The Austrian Habsburgs, Carinthian dukes since 1335, had a border fortress built at Malborgeth, which was occupied by Venice in 1616, by French Revolutionary troops led by General André Masséna during the War of the First Coalition in 1797, and again by French Imperial forces under Napoleon's stepson Eugène de Beauharnais in 1805. Again attacked by Beauharnais' troops during the War of the Fifth Coalition in 1809, it was defended by an Austrian contingent under the command of Captain Friedrich Hensel from 14 to 17 May. They finally succumbed to the French, but prevented their arrival at the Battle of Aspern-Essling on 21 May, where Austrian Archduke Charles was able to repel Napoleon's forces. The Malborgeth fortress was named Fort Hensel in the honour of the captain, who like most of his men was killed in battle.

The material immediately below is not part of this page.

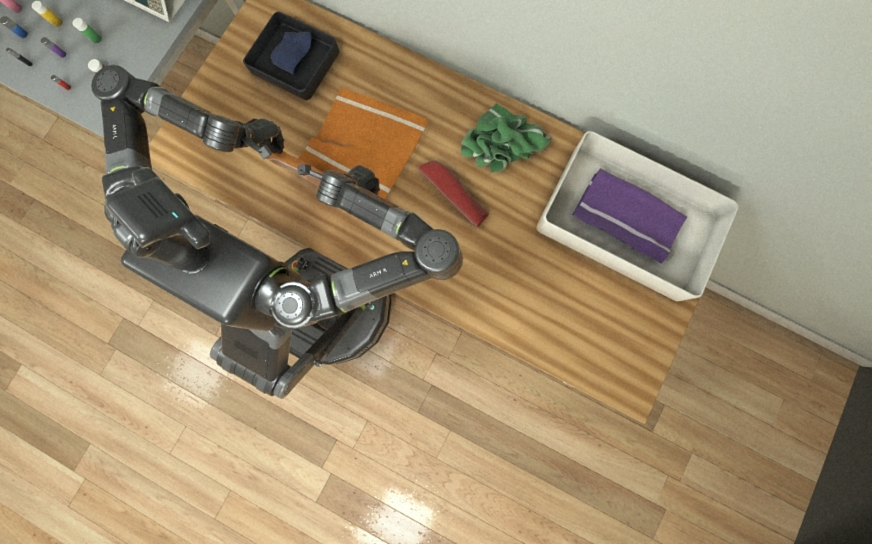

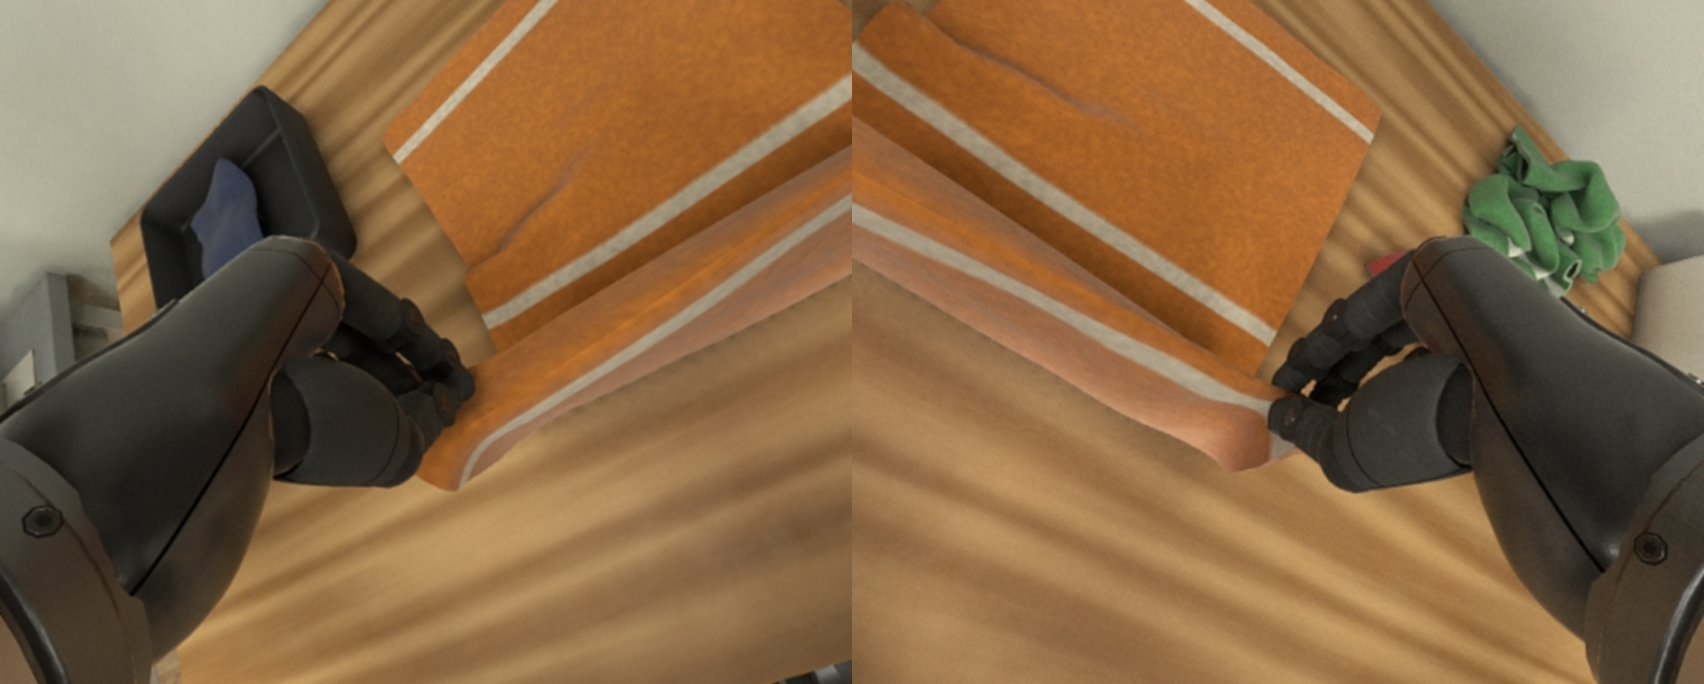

After World War I and the dissolution of the Austro-Hungarian Empire, Malborghetto and the Canal Valley was adjudicated to the Kingdom of Italy according to the Treaty of Saint-Germain and the 1915 London Pact. In the course of the 1939 South Tyrol Option Agreement between Italy and Nazi Germany, most of the German-speaking population was resettled to Carinthia.

In 2003, Malborghetto-Valbruna was included in the list of municipalities where the Slovene minority was granted special protection.
In 2017, Karl von Habsburg, the head of the House of Habsburg, was granted honorary citizenship of Malborghetto.